Uruapan, conocida como la «capital del aguacate», no es ajena a la tragedia. En los últimos años, el municipio ha registrado decenas de homicidios relacionados con la pugna entre carteles como el Cártel Jalisco Nueva Generación (CJNG) y La Familia Michoacana, que disputan el control de las rutas de narcotráfico y la extorsión a productores agrícolas. El asesinato de Manzo se suma a una lista siniestra que incluye a exalcaldes y candidatos baleados en plena campaña electoral.
El incidente ocurrió alrededor de las 18:00 horas en la Plaza Morelos, en el corazón del Centro Histórico de Uruapan, donde miles de personas se congregaban para el encendido de velas y las actividades culturales del Festival de las Velas. Este evento, que data de 1947 y atrae a turistas nacionales e internacionales, simboliza la luz y la memoria en el marco del Día de Muertos. Manzo, quien participaba en el acto oficial organizado por el Ayuntamiento, fue abordado por sujetos armados que abrieron fuego directamente contra él.
Testigos oculares describieron escenas de pánico: «El presidente estaba saludando a la gente cuando se escucharon las detonaciones. Cayó al suelo y la multitud corrió despavorida», relató un asistente al evento en redes sociales. Videos difundidos en plataformas como Instagram y YouTube capturan el caos, con gritos y el sonido de disparos resonando en la plaza iluminada por miles de velas.
Manzo fue trasladado de urgencia a un hospital local, donde luchó por su vida durante varias horas. Finalmente, el gobernador de Michoacán, Alfredo Ramírez Bedolla, confirmó su fallecimiento en un comunicado oficial emitido pasadas las 22:00 horas. «Lamento profundamente la muerte de Carlos Manzo, un servidor público comprometido con su gente. Toda la fuerza del estado está movilizada para capturar a los responsables», expresó Bedolla.
El atentado no se limitó a Manzo: una persona más perdió la vida en el lugar, presuntamente un colaborador cercano al alcalde, y al menos dos heridos fueron reportados en estado grave. Autoridades estatales detuvieron a dos sospechosos en las inmediaciones de la escena, aunque su vinculación con el crimen aún está bajo investigación. La Secretaría de Seguridad Pública de Michoacán desplegó un operativo conjunto con elementos federales, incluyendo drones y perímetros de control en las salidas de la ciudad.

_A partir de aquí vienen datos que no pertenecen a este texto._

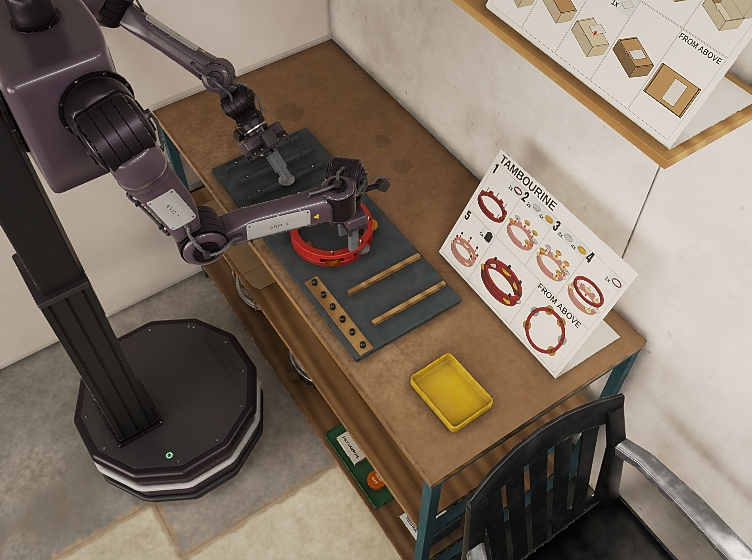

La noticia ha generado una ola de condolencias y repudio a nivel nacional. El presidente Andrés Manuel López Obrador, en su conferencia matutina del domingo, se pronunció contra la violencia política y prometió «resultados rápidos» en la pesquisa. Organizaciones como México Evalúa y el Instituto Nacional Electoral (INE) han instado a reforzar las medidas de protección para funcionarios locales, recordando que Michoacán acumula más de 20 agresiones contra candidatos en el ciclo electoral reciente.
La muerte de Carlos Manzo no es solo una pérdida personal, sino un recordatorio brutal de la fragilidad de la democracia en zonas de alta conflictividad. En un estado donde la «guerra por el aguacate» ha cobrado cientos de vidas, el asesinato de un alcalde en un evento público subraya la urgencia de estrategias integrales contra el crimen organizado. ¿Podrá este crimen catalizar cambios reales, o se sumará a la larga lista de impunidades?
Mientras Uruapan enciende sus velas en honor a los difuntos, la ausencia de Manzo deja un vacío que trasciende la política. Su legado, marcado por la valentía de alzar la voz contra la inseguridad, inspira a que la memoria no se apague con la bruma de la violencia. Que su luz guíe hacia un Michoacán más seguro.